第45話 報告

もう10月だというのに、まだまだ残暑が凄い毎日でいい加減嫌になりそうだった。

今日は特に日中の気温は35度と真夏の猛暑の気温だった。

せっかくの日曜だったが、こう暑いと外に出る気もなくてリナは1日中クーラーの効いた部屋でゴロゴロしていた。

不思議とそれでも休みを損したという気分にはならなかった。

山梨ツーリングでお金もだいぶ使ったし、リナの中では貯金をするためのオフの期間。

今はバイクにも乗れるので下手に外に出るとうっかり遠出してしまうかもしれないので、家で大人しくしていた方が吉の場合もある。

よくお金を使わない為に、家でひたすらゲームをするなんて経験をした方もいるのではないだろうか?


リナは自室のベットの上で仰向けになったボーッと天井を見つめていると、突然LINE通話の着信音が鳴った。

スマホの画面を確認すると、フランからの着信だった。

リナは「もしもし、どうしたの?」と友達と電話するときに大体の人が言う第一声で応答する。

フランは改まってリナに言った。


『アタシ、バイクの免許取ることにした。リナと同じく一発試験で普通二輪をね』


「えっ、まじ!?…一体誰に乗り方を教わるの?」


『東雲先生が教えてくれることになったよ』


それを聞いたときにリナは、自分の時は如月教官を紹介したのにフランのことは東雲先生自ら指導する気になるなんてどういう風の吹き回しだろう。

確かにフランは、バイクの運転のセンスがありそうな感じなのは薄々リナも気づいていた。
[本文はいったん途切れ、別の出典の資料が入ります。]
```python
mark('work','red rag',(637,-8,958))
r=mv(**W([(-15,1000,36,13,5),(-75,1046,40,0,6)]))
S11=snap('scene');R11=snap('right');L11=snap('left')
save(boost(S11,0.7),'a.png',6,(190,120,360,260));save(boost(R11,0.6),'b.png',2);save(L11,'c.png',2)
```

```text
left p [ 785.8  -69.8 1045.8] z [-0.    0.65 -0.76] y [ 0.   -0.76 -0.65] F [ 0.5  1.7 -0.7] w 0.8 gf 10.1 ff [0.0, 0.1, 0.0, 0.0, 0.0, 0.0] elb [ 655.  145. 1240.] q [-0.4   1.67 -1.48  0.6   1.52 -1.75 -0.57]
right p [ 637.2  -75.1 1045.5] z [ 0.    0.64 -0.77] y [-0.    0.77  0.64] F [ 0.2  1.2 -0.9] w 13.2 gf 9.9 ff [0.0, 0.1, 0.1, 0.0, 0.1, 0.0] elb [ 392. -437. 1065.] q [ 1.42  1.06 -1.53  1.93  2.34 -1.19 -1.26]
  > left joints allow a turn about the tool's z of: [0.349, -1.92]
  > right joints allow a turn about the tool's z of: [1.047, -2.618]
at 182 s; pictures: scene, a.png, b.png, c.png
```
山梨ツーリングの時に東雲先生とタンデムしていたフランのことを、リナが後ろから見る機会が何度かあったが初めてバイクの後ろに乗ったとは思えないこなれてる感じがあった。

ひょっとしたら自分よりフランは、バイクの才能があるのではないか?

リナはバイク乗りの先輩としてフランにこう言った。


「はっきり言って一発試験はめちゃくちゃハードル高いよ?途中で挫けそうになっても諦めるなよ?」


『フッ…望むところだよ。アタシもリナに続いて見せるよ』


この感じだとどうやらフランは本気のようだ。

負けず嫌いのフランは、どんな困難がぶち当たっても気合いと根性で乗り越えてきた。

それを知っているからリナは信じていた。

2人はそれから少しだけ話したあとにLINE通話を切った。


これからもっと楽しくなりそうだ。

フランは免許を取ったら何のバイクに乗るのだろう?

リナの方がワクワクが止まらなかった。